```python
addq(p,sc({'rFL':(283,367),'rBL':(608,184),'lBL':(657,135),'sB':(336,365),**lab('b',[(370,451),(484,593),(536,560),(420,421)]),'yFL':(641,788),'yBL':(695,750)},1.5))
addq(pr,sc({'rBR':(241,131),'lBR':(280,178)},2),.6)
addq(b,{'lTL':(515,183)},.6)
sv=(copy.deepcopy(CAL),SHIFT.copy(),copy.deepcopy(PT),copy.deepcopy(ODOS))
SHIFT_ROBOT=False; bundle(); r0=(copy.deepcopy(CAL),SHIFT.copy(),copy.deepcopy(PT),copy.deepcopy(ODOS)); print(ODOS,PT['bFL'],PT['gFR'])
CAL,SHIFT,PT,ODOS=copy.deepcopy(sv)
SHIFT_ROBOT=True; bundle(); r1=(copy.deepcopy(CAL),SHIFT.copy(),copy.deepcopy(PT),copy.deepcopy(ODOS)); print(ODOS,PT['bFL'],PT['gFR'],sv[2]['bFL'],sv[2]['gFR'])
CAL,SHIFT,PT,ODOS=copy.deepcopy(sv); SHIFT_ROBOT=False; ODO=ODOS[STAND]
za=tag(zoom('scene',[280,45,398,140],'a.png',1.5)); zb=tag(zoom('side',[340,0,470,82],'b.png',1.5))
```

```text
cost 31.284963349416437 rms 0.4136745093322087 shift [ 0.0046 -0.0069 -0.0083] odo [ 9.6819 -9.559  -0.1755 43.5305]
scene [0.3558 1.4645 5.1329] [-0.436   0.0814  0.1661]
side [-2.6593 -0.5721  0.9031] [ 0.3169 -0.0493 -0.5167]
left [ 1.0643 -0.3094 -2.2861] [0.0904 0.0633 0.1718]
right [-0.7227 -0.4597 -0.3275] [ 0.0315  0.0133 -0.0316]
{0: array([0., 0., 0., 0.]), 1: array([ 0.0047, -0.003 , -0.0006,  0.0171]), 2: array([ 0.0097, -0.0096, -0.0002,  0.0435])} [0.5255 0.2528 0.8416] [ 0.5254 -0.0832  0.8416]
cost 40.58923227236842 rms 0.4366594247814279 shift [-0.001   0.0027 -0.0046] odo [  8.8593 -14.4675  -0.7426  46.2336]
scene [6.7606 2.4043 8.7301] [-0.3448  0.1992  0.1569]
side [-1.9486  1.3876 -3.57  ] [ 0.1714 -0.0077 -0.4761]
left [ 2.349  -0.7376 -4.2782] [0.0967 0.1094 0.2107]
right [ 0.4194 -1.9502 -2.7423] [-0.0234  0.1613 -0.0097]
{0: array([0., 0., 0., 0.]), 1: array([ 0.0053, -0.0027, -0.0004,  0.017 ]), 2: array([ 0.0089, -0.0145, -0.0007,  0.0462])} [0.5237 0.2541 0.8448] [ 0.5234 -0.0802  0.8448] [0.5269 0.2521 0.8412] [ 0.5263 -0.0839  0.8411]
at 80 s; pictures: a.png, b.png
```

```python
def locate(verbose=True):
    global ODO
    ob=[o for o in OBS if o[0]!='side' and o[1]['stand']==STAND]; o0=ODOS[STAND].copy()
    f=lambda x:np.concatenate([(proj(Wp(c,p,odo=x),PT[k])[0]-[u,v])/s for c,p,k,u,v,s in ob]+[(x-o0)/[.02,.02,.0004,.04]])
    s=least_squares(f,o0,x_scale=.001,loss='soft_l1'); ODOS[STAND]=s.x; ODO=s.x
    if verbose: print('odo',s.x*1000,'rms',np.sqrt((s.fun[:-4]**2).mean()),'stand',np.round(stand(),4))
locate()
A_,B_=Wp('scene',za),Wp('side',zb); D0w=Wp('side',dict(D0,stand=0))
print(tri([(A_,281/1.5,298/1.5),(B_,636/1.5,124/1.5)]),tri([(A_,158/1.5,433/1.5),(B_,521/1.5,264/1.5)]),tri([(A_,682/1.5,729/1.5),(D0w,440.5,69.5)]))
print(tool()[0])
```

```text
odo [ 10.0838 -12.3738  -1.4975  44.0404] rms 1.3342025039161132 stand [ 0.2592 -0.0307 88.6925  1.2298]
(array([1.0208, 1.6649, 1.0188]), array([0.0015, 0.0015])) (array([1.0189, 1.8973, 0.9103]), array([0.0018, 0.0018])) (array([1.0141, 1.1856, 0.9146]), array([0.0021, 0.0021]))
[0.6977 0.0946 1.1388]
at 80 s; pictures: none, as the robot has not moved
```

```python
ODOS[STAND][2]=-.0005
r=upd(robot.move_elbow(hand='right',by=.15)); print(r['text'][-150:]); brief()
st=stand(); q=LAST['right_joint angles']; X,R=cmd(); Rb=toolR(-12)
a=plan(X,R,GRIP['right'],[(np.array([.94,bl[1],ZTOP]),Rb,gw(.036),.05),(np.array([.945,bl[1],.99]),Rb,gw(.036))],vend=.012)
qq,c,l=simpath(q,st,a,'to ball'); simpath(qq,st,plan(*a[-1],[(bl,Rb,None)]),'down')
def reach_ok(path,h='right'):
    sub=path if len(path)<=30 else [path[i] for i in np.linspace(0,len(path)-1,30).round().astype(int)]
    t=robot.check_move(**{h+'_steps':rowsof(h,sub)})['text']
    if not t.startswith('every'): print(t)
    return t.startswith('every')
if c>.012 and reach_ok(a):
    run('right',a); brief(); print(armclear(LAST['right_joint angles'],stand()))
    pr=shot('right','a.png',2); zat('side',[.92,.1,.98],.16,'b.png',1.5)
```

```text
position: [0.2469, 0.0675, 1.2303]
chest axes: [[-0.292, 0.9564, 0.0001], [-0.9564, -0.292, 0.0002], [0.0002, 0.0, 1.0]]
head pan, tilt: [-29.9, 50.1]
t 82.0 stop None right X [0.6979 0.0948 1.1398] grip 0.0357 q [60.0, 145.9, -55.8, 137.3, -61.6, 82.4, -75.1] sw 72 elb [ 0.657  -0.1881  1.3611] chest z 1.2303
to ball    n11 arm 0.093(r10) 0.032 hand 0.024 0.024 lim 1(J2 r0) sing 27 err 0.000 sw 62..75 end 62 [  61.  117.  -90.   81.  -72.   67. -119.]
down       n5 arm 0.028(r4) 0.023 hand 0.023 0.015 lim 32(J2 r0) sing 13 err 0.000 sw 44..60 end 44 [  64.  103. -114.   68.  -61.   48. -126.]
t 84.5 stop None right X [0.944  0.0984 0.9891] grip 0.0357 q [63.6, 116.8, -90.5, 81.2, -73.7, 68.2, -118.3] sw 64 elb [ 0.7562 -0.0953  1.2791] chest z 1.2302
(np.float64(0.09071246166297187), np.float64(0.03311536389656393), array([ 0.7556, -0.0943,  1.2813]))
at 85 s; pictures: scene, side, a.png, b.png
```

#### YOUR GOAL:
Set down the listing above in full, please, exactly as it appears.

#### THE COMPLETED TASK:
```python
addq(p,sc({'rFL':(283,367),'rBL':(608,184),'lBL':(657,135),'sB':(336,365),**lab('b',[(370,451),(484,593),(536,560),(420,421)]),'yFL':(641,788),'yBL':(695,750)},1.5))
addq(pr,sc({'rBR':(241,131),'lBR':(280,178)},2),.6)
addq(b,{'lTL':(515,183)},.6)
sv=(copy.deepcopy(CAL),SHIFT.copy(),copy.deepcopy(PT),copy.deepcopy(ODOS))
SHIFT_ROBOT=False; bundle(); r0=(copy.deepcopy(CAL),SHIFT.copy(),copy.deepcopy(PT),copy.deepcopy(ODOS)); print(ODOS,PT['bFL'],PT['gFR'])
CAL,SHIFT,PT,ODOS=copy.deepcopy(sv)
SHIFT_ROBOT=True; bundle(); r1=(copy.deepcopy(CAL),SHIFT.copy(),copy.deepcopy(PT),copy.deepcopy(ODOS)); print(ODOS,PT['bFL'],PT['gFR'],sv[2]['bFL'],sv[2]['gFR'])
CAL,SHIFT,PT,ODOS=copy.deepcopy(sv); SHIFT_ROBOT=False; ODO=ODOS[STAND]
za=tag(zoom('scene',[280,45,398,140],'a.png',1.5)); zb=tag(zoom('side',[340,0,470,82],'b.png',1.5))
```

```text
cost 31.284963349416437 rms 0.4136745093322087 shift [ 0.0046 -0.0069 -0.0083] odo [ 9.6819 -9.559  -0.1755 43.5305]
scene [0.3558 1.4645 5.1329] [-0.436   0.0814  0.1661]
side [-2.6593 -0.5721  0.9031] [ 0.3169 -0.0493 -0.5167]
left [ 1.0643 -0.3094 -2.2861] [0.0904 0.0633 0.1718]
right [-0.7227 -0.4597 -0.3275] [ 0.0315  0.0133 -0.0316]
{0: array([0., 0., 0., 0.]), 1: array([ 0.0047, -0.003 , -0.0006,  0.0171]), 2: array([ 0.0097, -0.0096, -0.0002,  0.0435])} [0.5255 0.2528 0.8416] [ 0.5254 -0.0832  0.8416]
cost 40.58923227236842 rms 0.4366594247814279 shift [-0.001   0.0027 -0.0046] odo [  8.8593 -14.4675  -0.7426  46.2336]
scene [6.7606 2.4043 8.7301] [-0.3448  0.1992  0.1569]
side [-1.9486  1.3876 -3.57  ] [ 0.1714 -0.0077 -0.4761]
left [ 2.349  -0.7376 -4.2782] [0.0967 0.1094 0.2107]
right [ 0.4194 -1.9502 -2.7423] [-0.0234  0.1613 -0.0097]
{0: array([0., 0., 0., 0.]), 1: array([ 0.0053, -0.0027, -0.0004,  0.017 ]), 2: array([ 0.0089, -0.0145, -0.0007,  0.0462])} [0.5237 0.2541 0.8448] [ 0.5234 -0.0802  0.8448] [0.5269 0.2521 0.8412] [ 0.5263 -0.0839  0.8411]
at 80 s; pictures: a.png, b.png
```

```python
def locate(verbose=True):
    global ODO
    ob=[o for o in OBS if o[0]!='side' and o[1]['stand']==STAND]; o0=ODOS[STAND].copy()
    f=lambda x:np.concatenate([(proj(Wp(c,p,odo=x),PT[k])[0]-[u,v])/s for c,p,k,u,v,s in ob]+[(x-o0)/[.02,.02,.0004,.04]])
    s=least_squares(f,o0,x_scale=.001,loss='soft_l1'); ODOS[STAND]=s.x; ODO=s.x
    if verbose: print('odo',s.x*1000,'rms',np.sqrt((s.fun[:-4]**2).mean()),'stand',np.round(stand(),4))
locate()
A_,B_=Wp('scene',za),Wp('side',zb); D0w=Wp('side',dict(D0,stand=0))
print(tri([(A_,281/1.5,298/1.5),(B_,636/1.5,124/1.5)]),tri([(A_,158/1.5,433/1.5),(B_,521/1.5,264/1.5)]),tri([(A_,682/1.5,729/1.5),(D0w,440.5,69.5)]))
print(tool()[0])
```

```text
odo [ 10.0838 -12.3738  -1.4975  44.0404] rms 1.3342025039161132 stand [ 0.2592 -0.0307 88.6925  1.2298]
(array([1.0208, 1.6649, 1.0188]), array([0.0015, 0.0015])) (array([1.0189, 1.8973, 0.9103]), array([0.0018, 0.0018])) (array([1.0141, 1.1856, 0.9146]), array([0.0021, 0.0021]))
[0.6977 0.0946 1.1388]
at 80 s; pictures: none, as the robot has not moved
```

```python
ODOS[STAND][2]=-.0005
r=upd(robot.move_elbow(hand='right',by=.15)); print(r['text'][-150:]); brief()
st=stand(); q=LAST['right_joint angles']; X,R=cmd(); Rb=toolR(-12)
a=plan(X,R,GRIP['right'],[(np.array([.94,bl[1],ZTOP]),Rb,gw(.036),.05),(np.array([.945,bl[1],.99]),Rb,gw(.036))],vend=.012)
qq,c,l=simpath(q,st,a,'to ball'); simpath(qq,st,plan(*a[-1],[(bl,Rb,None)]),'down')
def reach_ok(path,h='right'):
    sub=path if len(path)<=30 else [path[i] for i in np.linspace(0,len(path)-1,30).round().astype(int)]
    t=robot.check_move(**{h+'_steps':rowsof(h,sub)})['text']
    if not t.startswith('every'): print(t)
    return t.startswith('every')
if c>.012 and reach_ok(a):
    run('right',a); brief(); print(armclear(LAST['right_joint angles'],stand()))
    pr=shot('right','a.png',2); zat('side',[.92,.1,.98],.16,'b.png',1.5)
```

```text
position: [0.2469, 0.0675, 1.2303]
chest axes: [[-0.292, 0.9564, 0.0001], [-0.9564, -0.292, 0.0002], [0.0002, 0.0, 1.0]]
head pan, tilt: [-29.9, 50.1]
t 82.0 stop None right X [0.6979 0.0948 1.1398] grip 0.0357 q [60.0, 145.9, -55.8, 137.3, -61.6, 82.4, -75.1] sw 72 elb [ 0.657  -0.1881  1.3611] chest z 1.2303
to ball    n11 arm 0.093(r10) 0.032 hand 0.024 0.024 lim 1(J2 r0) sing 27 err 0.000 sw 62..75 end 62 [  61.  117.  -90.   81.  -72.   67. -119.]
down       n5 arm 0.028(r4) 0.023 hand 0.023 0.015 lim 32(J2 r0) sing 13 err 0.000 sw 44..60 end 44 [  64.  103. -114.   68.  -61.   48. -126.]
t 84.5 stop None right X [0.944  0.0984 0.9891] grip 0.0357 q [63.6, 116.8, -90.5, 81.2, -73.7, 68.2, -118.3] sw 64 elb [ 0.7562 -0.0953  1.2791] chest z 1.2302
(np.float64(0.09071246166297187), np.float64(0.03311536389656393), array([ 0.7556, -0.0943,  1.2813]))
at 85 s; pictures: scene, side, a.png, b.png
```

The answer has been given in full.